Isa ibn Umar al-Abdi was the ruling qaid of the Abda and he persecuted the Awlad Zayd by confiscating their horses and land and disarming them. Although all of the tribes in the Abda were subjected to the rule of Isa ibn Umar, the Awlad Zayd resisted especially after the death of Hassan I of Morocco. Isa ibn Umar responded with punitive expeditions against the Awlad Zayd systematically exterminating those that resisted them. Kharbusha joined the resistance singing Aita songs to rally her tribe to revolt in 1895. Kharbusha described Isa ibn Umar al-Abdi as an evil and cruel man with the days under his rule being days of qahra w dlam (of wretchedness and darkness). An excerpt from one of her songs go:

You burnt the fields and looted the cattle,
You treated women as you would the ostriches
You have orphaned boys, in droves.
And so, you have treated the šiḫ (head of tribe), the servant, and the mqadam (expeditor)

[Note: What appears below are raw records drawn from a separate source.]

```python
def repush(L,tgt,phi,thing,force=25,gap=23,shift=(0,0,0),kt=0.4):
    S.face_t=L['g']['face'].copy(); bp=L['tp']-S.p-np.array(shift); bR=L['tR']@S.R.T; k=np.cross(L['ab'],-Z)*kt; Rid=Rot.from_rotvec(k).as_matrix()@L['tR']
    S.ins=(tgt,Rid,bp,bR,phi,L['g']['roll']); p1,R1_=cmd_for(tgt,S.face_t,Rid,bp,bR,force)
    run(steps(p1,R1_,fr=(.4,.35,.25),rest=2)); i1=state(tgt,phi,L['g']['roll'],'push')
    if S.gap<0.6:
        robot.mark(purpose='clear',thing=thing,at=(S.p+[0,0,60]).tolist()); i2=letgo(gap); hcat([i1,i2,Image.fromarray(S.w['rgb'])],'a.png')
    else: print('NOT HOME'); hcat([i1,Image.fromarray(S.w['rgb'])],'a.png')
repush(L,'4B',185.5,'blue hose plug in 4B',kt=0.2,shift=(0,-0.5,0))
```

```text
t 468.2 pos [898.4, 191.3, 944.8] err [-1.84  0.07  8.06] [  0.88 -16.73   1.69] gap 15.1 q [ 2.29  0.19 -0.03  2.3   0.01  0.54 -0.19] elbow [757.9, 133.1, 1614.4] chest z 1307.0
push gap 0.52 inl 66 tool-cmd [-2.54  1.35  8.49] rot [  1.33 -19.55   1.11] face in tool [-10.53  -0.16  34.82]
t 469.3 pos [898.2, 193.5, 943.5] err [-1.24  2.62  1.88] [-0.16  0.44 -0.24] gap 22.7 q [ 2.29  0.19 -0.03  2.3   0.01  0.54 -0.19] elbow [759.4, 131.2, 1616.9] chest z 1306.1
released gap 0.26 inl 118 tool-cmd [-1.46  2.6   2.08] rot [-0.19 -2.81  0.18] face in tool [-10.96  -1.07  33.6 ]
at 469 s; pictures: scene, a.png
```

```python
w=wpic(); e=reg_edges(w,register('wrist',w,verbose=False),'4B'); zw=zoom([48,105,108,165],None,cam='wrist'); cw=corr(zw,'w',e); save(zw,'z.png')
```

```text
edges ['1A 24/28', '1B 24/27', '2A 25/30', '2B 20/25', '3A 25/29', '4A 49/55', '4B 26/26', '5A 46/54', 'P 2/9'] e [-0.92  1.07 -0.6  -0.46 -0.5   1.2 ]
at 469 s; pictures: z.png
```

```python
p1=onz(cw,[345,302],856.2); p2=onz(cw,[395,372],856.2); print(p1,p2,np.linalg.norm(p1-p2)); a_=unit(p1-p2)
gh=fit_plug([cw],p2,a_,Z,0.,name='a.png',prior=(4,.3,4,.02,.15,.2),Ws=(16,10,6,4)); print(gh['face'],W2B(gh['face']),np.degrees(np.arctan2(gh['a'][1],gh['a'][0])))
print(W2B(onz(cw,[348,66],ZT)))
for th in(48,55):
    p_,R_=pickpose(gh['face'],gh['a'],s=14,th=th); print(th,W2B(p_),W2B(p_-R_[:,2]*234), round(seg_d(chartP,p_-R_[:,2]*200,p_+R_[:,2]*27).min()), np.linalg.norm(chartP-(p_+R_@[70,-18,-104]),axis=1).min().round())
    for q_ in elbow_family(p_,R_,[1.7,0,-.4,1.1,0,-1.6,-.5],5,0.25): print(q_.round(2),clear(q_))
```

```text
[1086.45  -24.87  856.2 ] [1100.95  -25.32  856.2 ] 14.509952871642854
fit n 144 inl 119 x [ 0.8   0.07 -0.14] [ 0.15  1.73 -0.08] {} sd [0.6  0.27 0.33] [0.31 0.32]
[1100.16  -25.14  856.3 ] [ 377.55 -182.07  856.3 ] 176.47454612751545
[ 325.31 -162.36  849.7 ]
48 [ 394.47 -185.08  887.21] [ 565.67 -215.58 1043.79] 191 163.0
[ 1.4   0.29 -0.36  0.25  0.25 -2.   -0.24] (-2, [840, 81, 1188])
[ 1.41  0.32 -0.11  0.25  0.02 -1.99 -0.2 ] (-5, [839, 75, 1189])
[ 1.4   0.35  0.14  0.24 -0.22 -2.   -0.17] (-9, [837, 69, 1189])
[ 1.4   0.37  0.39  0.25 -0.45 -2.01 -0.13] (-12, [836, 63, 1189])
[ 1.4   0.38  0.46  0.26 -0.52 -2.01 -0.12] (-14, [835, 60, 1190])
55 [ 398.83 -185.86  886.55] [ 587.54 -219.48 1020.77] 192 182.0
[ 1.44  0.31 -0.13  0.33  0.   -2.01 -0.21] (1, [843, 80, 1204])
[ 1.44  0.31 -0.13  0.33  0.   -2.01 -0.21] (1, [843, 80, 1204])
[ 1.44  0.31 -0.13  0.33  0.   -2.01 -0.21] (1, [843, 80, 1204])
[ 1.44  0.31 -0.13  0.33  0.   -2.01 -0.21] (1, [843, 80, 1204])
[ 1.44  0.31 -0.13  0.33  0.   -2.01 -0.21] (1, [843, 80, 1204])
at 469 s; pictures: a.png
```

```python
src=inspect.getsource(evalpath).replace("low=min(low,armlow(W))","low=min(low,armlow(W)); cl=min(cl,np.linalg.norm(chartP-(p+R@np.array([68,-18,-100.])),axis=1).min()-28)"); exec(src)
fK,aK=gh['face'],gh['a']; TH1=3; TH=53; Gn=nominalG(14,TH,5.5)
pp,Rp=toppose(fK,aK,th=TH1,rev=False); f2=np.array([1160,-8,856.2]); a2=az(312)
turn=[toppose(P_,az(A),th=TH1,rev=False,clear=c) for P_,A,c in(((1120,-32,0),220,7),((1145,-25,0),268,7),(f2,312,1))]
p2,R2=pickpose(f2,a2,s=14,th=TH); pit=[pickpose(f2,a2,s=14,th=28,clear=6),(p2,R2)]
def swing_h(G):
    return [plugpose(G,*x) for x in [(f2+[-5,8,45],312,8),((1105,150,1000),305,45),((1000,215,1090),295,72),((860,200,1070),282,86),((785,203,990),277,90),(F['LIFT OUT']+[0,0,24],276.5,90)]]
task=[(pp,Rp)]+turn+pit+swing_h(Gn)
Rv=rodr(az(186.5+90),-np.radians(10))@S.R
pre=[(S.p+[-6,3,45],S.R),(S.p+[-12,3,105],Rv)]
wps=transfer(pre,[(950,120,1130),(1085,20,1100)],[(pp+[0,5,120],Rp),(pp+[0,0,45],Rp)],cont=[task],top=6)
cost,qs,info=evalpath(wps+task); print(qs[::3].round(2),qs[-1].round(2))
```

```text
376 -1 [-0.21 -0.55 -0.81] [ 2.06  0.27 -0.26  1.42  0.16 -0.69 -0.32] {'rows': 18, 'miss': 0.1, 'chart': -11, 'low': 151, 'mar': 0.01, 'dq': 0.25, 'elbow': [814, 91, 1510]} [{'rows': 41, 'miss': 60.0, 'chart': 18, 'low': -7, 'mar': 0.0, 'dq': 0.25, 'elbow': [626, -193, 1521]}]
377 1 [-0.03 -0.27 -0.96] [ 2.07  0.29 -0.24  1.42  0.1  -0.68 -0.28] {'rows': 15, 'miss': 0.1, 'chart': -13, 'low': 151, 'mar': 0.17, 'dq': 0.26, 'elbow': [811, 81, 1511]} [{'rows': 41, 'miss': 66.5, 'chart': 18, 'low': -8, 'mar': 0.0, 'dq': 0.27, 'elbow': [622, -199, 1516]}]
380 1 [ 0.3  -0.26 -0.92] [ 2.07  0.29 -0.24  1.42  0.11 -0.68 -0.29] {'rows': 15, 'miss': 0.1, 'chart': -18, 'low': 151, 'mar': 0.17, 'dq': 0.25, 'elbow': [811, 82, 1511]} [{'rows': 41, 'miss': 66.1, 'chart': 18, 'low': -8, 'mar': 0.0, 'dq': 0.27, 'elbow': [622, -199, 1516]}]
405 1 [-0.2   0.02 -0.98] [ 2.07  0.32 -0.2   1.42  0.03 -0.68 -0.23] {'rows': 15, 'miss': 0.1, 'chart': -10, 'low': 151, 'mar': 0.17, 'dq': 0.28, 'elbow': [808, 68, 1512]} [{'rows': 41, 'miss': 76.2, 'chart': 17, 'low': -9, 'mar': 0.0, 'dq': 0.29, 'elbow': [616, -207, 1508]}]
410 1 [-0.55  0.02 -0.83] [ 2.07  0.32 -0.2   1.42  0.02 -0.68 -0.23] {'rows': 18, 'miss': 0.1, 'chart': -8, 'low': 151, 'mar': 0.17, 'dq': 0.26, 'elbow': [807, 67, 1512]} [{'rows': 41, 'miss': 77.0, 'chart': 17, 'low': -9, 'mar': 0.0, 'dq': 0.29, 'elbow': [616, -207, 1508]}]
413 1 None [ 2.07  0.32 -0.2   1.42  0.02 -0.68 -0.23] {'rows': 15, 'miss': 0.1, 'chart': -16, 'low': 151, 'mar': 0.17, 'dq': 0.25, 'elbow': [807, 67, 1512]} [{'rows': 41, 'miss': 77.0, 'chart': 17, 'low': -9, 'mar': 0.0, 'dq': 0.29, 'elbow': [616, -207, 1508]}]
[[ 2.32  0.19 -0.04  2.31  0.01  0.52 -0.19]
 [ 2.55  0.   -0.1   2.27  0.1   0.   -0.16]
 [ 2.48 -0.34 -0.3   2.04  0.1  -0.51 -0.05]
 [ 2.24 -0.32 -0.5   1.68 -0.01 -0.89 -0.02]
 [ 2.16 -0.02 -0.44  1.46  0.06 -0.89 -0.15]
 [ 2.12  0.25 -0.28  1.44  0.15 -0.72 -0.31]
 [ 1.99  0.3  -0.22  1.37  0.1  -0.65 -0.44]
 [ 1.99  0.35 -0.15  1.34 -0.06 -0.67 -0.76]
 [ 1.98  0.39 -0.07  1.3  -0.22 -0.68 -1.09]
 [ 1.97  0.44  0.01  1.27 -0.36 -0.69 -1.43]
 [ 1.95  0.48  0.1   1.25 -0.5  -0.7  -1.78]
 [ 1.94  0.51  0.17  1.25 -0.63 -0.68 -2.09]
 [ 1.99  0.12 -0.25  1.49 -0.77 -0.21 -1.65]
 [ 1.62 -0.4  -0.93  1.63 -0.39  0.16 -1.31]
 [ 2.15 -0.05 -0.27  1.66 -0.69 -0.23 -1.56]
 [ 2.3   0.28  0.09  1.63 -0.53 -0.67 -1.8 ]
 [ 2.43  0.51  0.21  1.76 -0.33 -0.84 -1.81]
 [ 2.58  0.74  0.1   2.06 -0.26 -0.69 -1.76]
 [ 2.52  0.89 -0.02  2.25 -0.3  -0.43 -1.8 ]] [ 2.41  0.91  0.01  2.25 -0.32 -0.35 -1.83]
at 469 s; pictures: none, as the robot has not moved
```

As they all beg you for their lives
You ruled through injustice and heart-distressing ways
Thinking that your qaid-ship (leadership) will last forever
You deprived meritorious men of their stature
And pushed the ignoble up front
Walk on, O Aissa ben Omar,
O, you eater of ğifa (carrion)
O, you killer of his own brothers
O, you who have made that which is ḥaram (forbidden), ḥalal (acceptable). O my woe!
Wa labas a labas, a labas (that's fine)
Hak daq bla qartas (No need for bullets, my words will kill you well enough).

== Legacy ==
A film based on her life, Kharboucha (2008), was directed by Moroccan director Hamid Zoughi. Although she has been largely ignored in Moroccan historical heritage, she has been used as a symbol of resistance against government oppression and discrimination against women. She served as the source of inspiration for the song "Story of Kharbusha" (Hikayat Kharbusha) written by poet Mohamed al-Batouli and performed by singer Hayat Idrissi. This song was censored by the Moroccan government in 1993 under the pretext that it slandered a Moroccan government official who died in 1925. Other singers have reproduced modified version of this song to avoid censorship like Bouchaib El Bidaoui and Haja El Hamdaouia.